Yesterday the U.S. Department of Labor announced
that the U.S. Trade Representative formally requested ministerial consultations with Bahrain regarding
shortcomings in Bahraini labor law related to freedom of association
and protection from discrimination.
While such a step was recommended in USDOL's December 2012 report, the
request must be formally made per diplomatic protocol in order for the process to begin. In the
March 2013 National Advisory Committee at USDOL, USTR explained that it
wanted to give the Bahraini Government an opportunity to rectify the
situation before proceeding formally.
USTR's letter to the Bahraini Government is particularly
interesting given the robust interpretation of language in the
U.S.-Bahrain FTA's labor chapter that the trading partners must strive to ensure
that rights enshrined in the ILO Declaration on Fundamental Rights at
Work are recognized and protected by law. The "strive to ensure"
language has been criticized as being too weak to result in meaningful
protection and promotion of rights, but its usage in the USTR's letter
indicates that meaningful rights protection can derive from the
obligation. Such a robust interpretation of the "strive to
ensure" language implies a distinction between a country not having the
institutional or budgetary capacity to recognize and protect rights but
making a "good college try" and a country that does not appear to be
trying at all.
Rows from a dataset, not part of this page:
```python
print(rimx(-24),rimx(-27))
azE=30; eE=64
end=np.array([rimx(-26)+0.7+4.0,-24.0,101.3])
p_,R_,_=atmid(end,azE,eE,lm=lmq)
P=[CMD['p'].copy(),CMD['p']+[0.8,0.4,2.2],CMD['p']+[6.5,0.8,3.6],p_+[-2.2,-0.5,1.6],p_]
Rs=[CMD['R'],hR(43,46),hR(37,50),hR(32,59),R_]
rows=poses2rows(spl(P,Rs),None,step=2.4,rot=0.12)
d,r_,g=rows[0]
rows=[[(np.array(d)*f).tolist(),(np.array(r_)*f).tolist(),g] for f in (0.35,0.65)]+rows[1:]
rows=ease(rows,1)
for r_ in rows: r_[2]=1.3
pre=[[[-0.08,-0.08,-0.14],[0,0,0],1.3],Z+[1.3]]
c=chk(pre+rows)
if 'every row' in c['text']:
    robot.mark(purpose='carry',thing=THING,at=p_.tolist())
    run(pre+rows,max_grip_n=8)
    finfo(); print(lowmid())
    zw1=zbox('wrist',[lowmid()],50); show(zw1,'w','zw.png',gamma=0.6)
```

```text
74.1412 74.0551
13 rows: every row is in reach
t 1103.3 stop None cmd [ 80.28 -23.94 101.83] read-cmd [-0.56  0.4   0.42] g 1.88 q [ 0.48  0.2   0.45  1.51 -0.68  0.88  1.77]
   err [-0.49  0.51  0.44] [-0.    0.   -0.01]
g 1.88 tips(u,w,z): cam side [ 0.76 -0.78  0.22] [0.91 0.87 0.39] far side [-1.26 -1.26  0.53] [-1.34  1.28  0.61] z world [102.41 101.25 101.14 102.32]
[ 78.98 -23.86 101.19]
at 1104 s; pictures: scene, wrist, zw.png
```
Given the lack of meaningful legal protections for
freedom of association in Bahraini law and the fact that that Bahrain
does not have legislation prohibiting workplace discrimination, it
appears the trading partner has fallen on the wrong side of this
distinction.
If the two trading partners are unable to resolve the
matter through ministerial consultations, a Subcommittee on
International Labor Affairs will be convened.